Mais elles n’ont pas de prise par­mi les anar­chistes. Nous avons besoin du consen­te­ment des gens et pour cela nous devons per­sua­der, convaincre par la pro­pa­gande et par l’exemple : nous devons édu­quer et cher­cher à modi­fier le milieu de telle sorte que l’é­du­ca­tion puisse atteindre un nombre tou­jours plus grand de personnes.

Dans l’his­toire comme dans la nature tout est gra­dué.

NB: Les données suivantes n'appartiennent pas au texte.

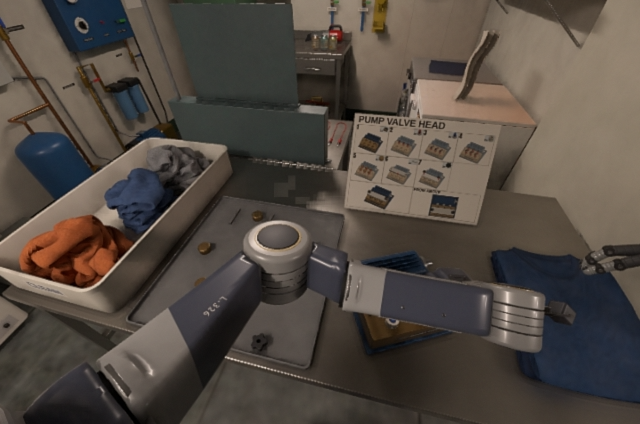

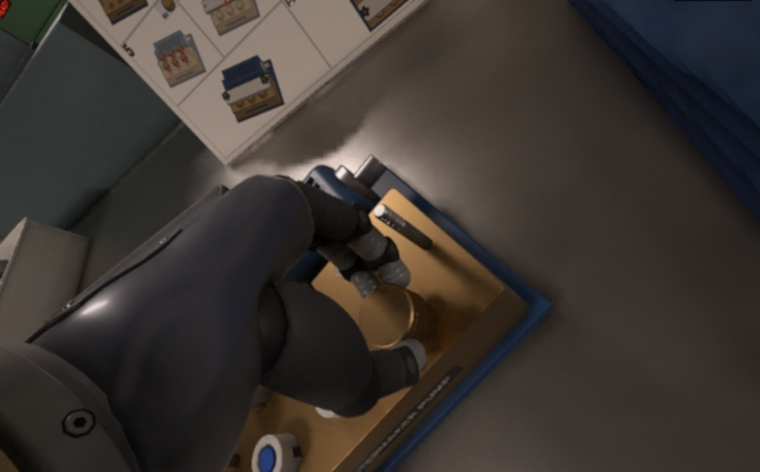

Comme tout à coup la digue cède (c’est-à-dire très rapi­de­ment mais tou­jours condi­tion­née par le temps) ou parce que l’eau s’est accrue jus­qu’à rompre par sa pres­sion l’obs­tacle qui la rete­nait, ou bien par la désa­gré­ga­tion pro­gres­sive des molé­cules dont sa matière est com­po­sée, de même les révo­lu­tions éclatent par l’ac­crois­se­ment des forces sub­ver­sives qui aspirent à la trans­for­ma­tion de la socié­té jus­qu’au point où elles peuvent abattre le gou­ver­ne­ment exis­tant et par l’af­fai­blis­se­ment pro­gres­sif, par rai­sons inté­rieures des forces de conservation.

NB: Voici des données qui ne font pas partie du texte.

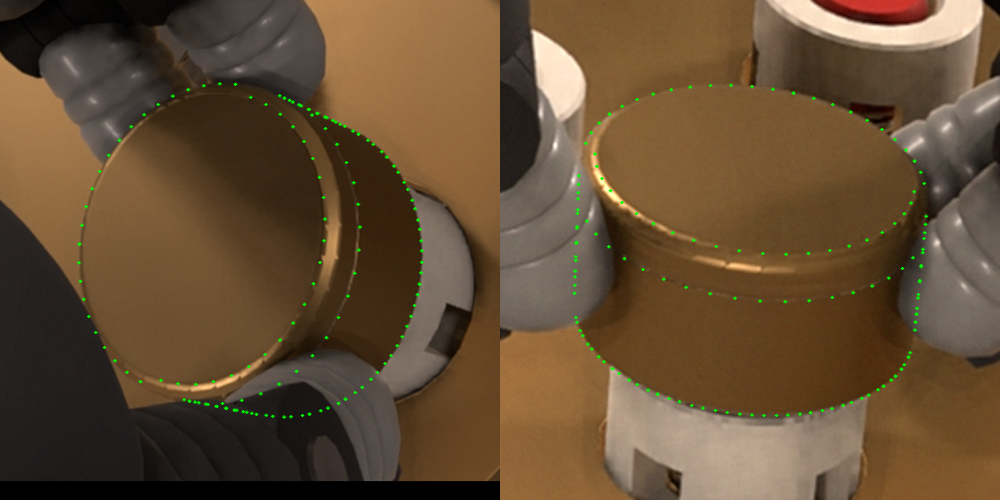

Nous sommes réfor­ma­teurs aujourd’­hui en tant qu’il nous faut cher­cher à créer les condi­tions les plus favo­rables et les per­sonnes les plus conscientes et les plus nom­breuses qu’il nous soif, pos­sible pour pou­voir conduire d’une façon heu­reuse une éven­tuelle insur­rec­tion du peuple ; nous serons réfor­ma­teurs aus­si au len­de­main d’une insur­rec­tion triom­phante, la liber­té étant conquise, parce que nous viel­le­rons par toud les moyens que la liber­té nous per­met d’employer, c’est-à-dire par la pro­pa­gande, par l’exemple, par la résis­tance, même vio­lente, contre tous ceux qui empié­te­ront notre liber­té, nous cher­che­rons, dis-je, à conqué­rir à notre idée une quan­ti­té tou­jours plus grande d’adhésions.

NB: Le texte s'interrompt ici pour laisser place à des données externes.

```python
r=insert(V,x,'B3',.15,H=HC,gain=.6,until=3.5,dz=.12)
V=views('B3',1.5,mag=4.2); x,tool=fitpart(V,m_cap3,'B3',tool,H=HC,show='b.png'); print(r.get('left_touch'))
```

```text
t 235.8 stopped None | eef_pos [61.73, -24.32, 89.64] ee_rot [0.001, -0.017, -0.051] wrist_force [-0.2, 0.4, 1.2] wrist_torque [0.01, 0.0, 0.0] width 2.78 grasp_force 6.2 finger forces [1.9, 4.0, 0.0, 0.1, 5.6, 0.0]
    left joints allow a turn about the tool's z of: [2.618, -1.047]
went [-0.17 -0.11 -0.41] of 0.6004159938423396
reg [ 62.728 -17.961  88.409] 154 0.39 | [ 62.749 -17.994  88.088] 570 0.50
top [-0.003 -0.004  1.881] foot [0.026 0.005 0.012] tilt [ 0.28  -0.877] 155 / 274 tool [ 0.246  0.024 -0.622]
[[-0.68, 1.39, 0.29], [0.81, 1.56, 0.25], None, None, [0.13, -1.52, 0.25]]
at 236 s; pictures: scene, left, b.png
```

Mais nous ne recon­naî­trons jamais — et ici notre « réfor­misme » dif­fère de cer­tain « révo­lu­tion­na­risme » qui va s’en­gouf­frer dans les urnes élec­to­rales de Mus­so­li­ni ou d’autres — nous ne recon­naî­trons jamais les ins­ti­tu­tions ; nous accep­te­rons ou conquer­rons les réformes pos­sibles avec le même esprit dont on arrache à l’en­ne­mi, peu à peu, le ter­rain qu’il occupe pour pou­voir mieux mar­cher tou­jours en avant, et nous res­te­rons tou­jours enne­mis de n’im­porte quel gou­ver­ne­ment, du monar­chiste d’au­jourd’­hui ou au répu­bli­cain ou bol­che­viste de demain.